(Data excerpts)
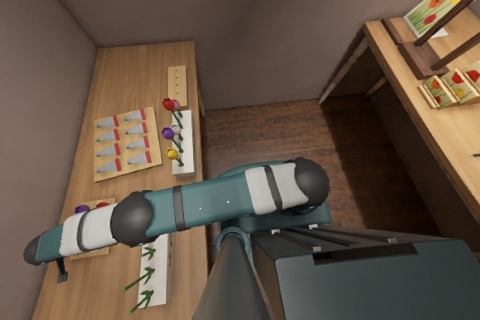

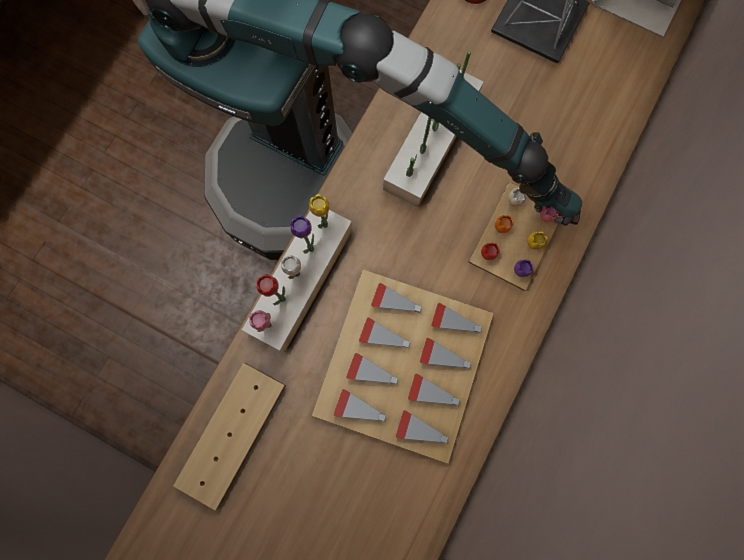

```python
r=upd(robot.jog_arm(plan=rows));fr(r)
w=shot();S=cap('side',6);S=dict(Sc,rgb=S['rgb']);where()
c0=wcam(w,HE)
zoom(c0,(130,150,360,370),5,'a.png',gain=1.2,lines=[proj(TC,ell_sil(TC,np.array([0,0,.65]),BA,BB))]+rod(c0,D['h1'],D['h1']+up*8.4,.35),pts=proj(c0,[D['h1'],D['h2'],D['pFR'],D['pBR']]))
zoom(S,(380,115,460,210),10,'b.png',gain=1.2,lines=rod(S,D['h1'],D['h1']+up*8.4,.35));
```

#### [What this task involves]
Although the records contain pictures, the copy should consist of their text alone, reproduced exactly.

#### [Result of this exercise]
```python
r=upd(robot.jog_arm(plan=rows));fr(r)
w=shot();S=cap('side',6);S=dict(Sc,rgb=S['rgb']);where()
c0=wcam(w,HE)
zoom(c0,(130,150,360,370),5,'a.png',gain=1.2,lines=[proj(TC,ell_sil(TC,np.array([0,0,.65]),BA,BB))]+rod(c0,D['h1'],D['h1']+up*8.4,.35),pts=proj(c0,[D['h1'],D['h2'],D['pFR'],D['pBR']]))
zoom(S,(380,115,460,210),10,'b.png',gain=1.2,lines=rod(S,D['h1'],D['h1']+up*8.4,.35));
```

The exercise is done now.